Amazon Prime Day drove a record $14.2 billion in sales, an 11% increase over 2023. A slightly lower 10% increase was recorded in delivery driver heat strokes.

Costco is selling an “apocalypse bucket” with food that will last 25 years. The bucket contains 80 entrees & sides, 30 breakfast servings, 40 powdered drink servings, and an Uber Eats Apocalypse coupon for when it runs out.

Kris Jenner underwent a hysterectomy to remove an ovarian tumor. Her boyfriend Corey Gamble said the worst part of her recovery was “not hooking up for two weeks”. And the second-worst part was “losing camera time to the tumor”.

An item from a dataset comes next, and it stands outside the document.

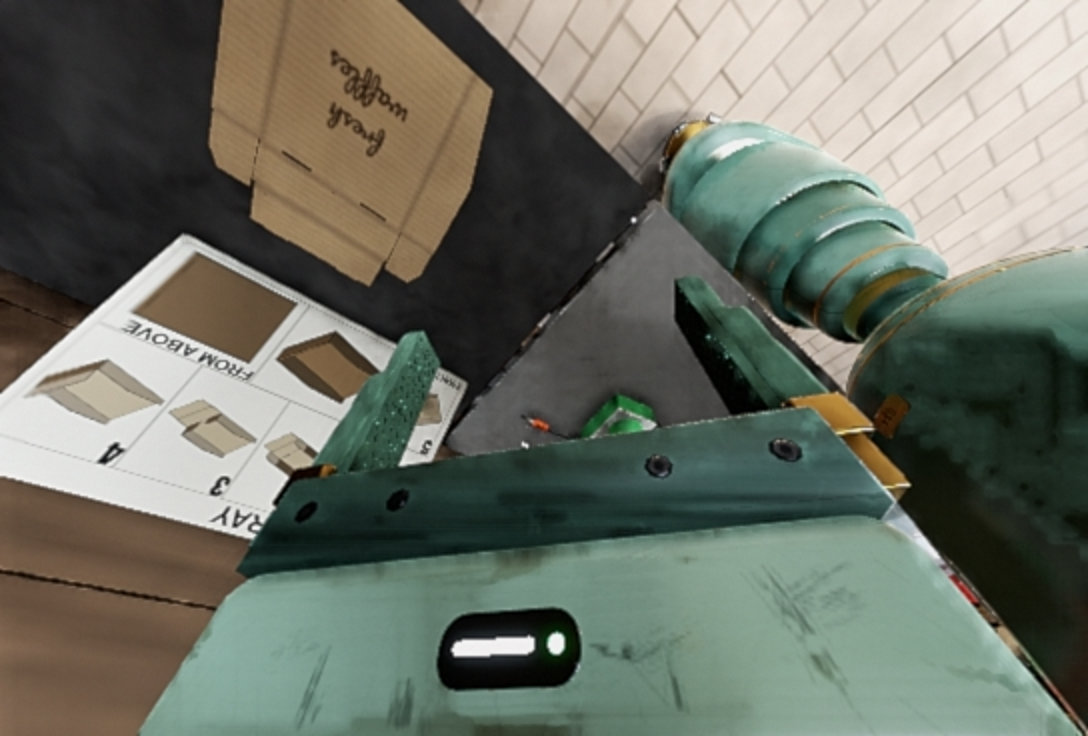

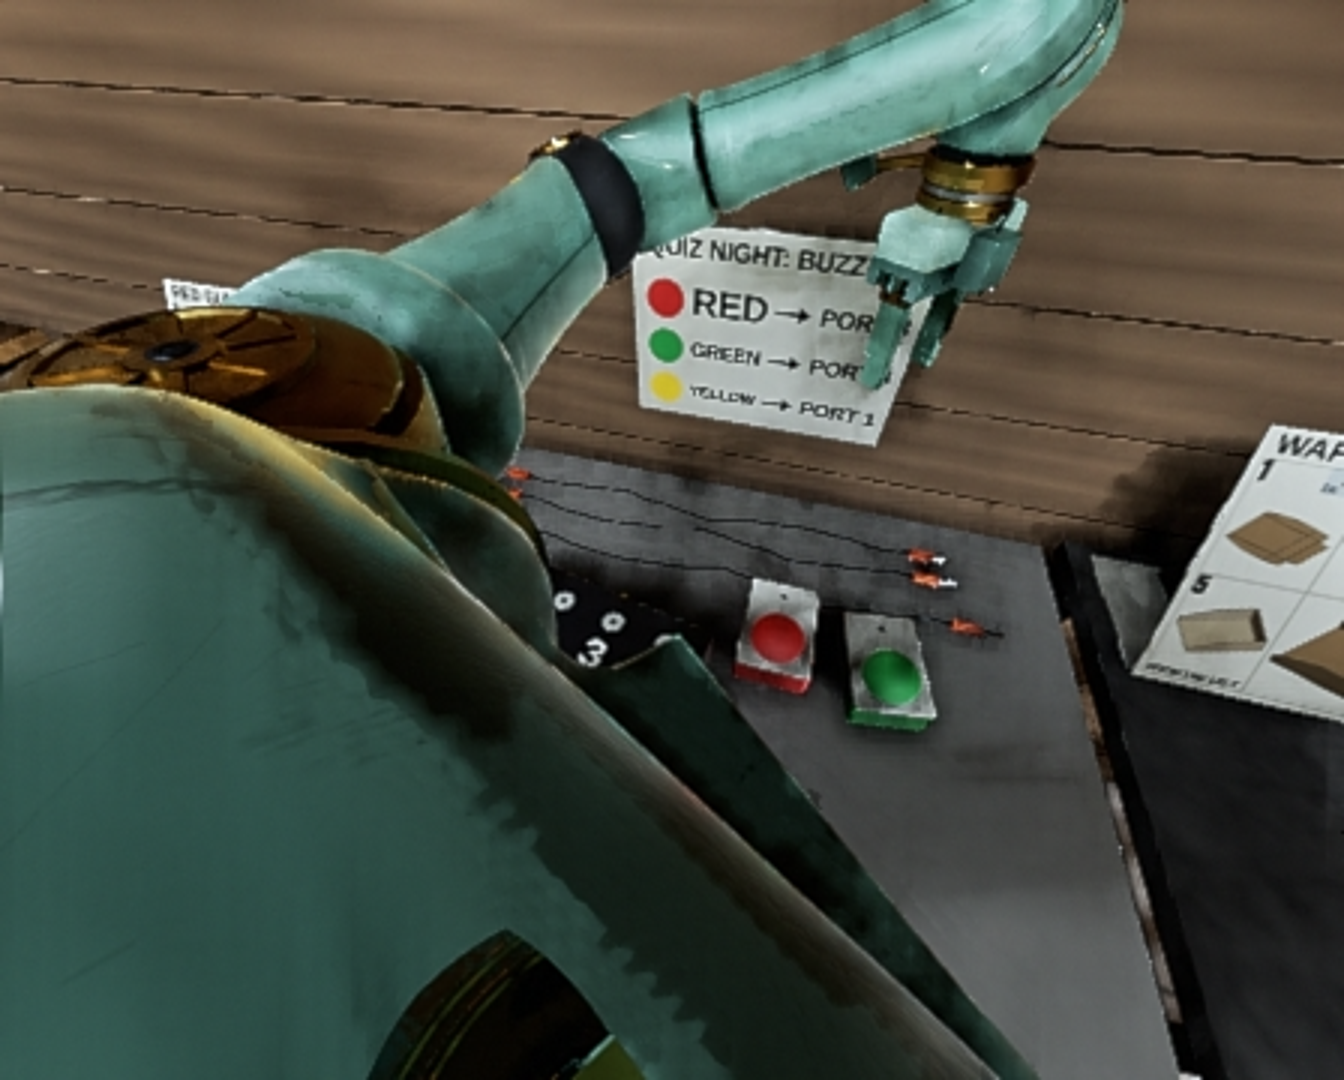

An account on gaming website Steam which was believed to belong to Donald Trump’s assassin was determined to be fake. However an account belonging to him was verified on Out Of Steam.

Tiger Woods arrived to compete in The Open Championship in Scotland – as host course Royal Troon opened up a four-day pop-up Perkins Pancake house for him to spend time with hostesses.

14-year-old Cavan Sullivan made his Major League Soccer debut in the 85th minute for the Philadelphia Union in their 5-1 victory over the New England Revolution. Gracious Philadelphia sports fans say they’ll wait at least until he’s 16 before telling him he sucks.